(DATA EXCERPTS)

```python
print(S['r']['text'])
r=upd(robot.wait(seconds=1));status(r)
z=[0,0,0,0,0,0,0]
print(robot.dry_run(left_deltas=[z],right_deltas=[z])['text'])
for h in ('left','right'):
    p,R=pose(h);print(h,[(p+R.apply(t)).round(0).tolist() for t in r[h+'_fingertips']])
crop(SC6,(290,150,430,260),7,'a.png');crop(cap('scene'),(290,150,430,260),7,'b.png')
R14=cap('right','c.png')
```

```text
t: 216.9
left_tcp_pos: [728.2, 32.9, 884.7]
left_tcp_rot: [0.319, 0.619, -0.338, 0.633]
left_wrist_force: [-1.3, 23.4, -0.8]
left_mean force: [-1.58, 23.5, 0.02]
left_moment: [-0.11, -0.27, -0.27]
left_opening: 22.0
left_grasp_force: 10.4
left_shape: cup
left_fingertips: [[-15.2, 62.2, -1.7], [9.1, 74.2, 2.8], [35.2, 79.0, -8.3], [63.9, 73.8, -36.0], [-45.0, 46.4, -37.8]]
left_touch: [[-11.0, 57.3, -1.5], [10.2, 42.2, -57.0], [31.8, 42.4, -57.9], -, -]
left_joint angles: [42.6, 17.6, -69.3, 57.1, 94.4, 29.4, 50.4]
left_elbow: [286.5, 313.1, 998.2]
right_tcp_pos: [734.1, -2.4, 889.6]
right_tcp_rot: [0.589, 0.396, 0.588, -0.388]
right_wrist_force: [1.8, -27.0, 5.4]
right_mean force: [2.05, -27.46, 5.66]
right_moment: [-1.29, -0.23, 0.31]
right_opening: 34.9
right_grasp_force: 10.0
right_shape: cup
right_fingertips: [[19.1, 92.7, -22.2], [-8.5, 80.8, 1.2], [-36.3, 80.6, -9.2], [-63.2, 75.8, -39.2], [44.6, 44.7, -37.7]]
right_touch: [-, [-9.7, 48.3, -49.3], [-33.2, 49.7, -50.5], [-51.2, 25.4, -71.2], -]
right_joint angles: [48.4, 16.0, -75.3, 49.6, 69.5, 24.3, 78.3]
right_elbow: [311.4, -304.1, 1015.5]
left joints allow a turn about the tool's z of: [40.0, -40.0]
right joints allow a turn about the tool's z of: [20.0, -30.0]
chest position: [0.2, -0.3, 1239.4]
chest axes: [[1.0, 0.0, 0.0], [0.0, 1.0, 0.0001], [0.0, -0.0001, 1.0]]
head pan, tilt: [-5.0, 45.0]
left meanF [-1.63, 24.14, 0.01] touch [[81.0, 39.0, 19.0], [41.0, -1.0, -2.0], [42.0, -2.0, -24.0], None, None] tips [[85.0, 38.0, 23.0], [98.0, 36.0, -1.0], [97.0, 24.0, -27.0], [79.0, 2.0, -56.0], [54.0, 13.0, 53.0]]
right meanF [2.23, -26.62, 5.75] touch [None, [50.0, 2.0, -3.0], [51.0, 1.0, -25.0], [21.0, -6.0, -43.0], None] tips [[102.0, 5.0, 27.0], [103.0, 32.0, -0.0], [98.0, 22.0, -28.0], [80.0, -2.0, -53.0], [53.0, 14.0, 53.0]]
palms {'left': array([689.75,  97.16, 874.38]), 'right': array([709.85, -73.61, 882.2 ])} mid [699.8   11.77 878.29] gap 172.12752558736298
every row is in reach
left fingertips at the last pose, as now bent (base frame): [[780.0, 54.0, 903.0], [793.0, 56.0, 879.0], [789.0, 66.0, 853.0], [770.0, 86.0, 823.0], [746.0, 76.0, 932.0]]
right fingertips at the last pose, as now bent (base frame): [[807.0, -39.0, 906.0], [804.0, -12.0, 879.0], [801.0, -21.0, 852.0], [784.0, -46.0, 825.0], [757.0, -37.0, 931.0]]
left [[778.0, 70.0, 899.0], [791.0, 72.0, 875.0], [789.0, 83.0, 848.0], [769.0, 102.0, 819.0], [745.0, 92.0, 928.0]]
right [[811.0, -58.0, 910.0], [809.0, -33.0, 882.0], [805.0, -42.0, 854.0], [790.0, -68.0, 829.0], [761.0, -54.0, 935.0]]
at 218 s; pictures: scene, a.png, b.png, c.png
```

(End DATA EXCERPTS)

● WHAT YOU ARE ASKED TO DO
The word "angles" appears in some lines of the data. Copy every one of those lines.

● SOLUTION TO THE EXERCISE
left_joint angles: [42.6, 17.6, -69.3, 57.1, 94.4, 29.4, 50.4]
right_joint angles: [48.4, 16.0, -75.3, 49.6, 69.5, 24.3, 78.3]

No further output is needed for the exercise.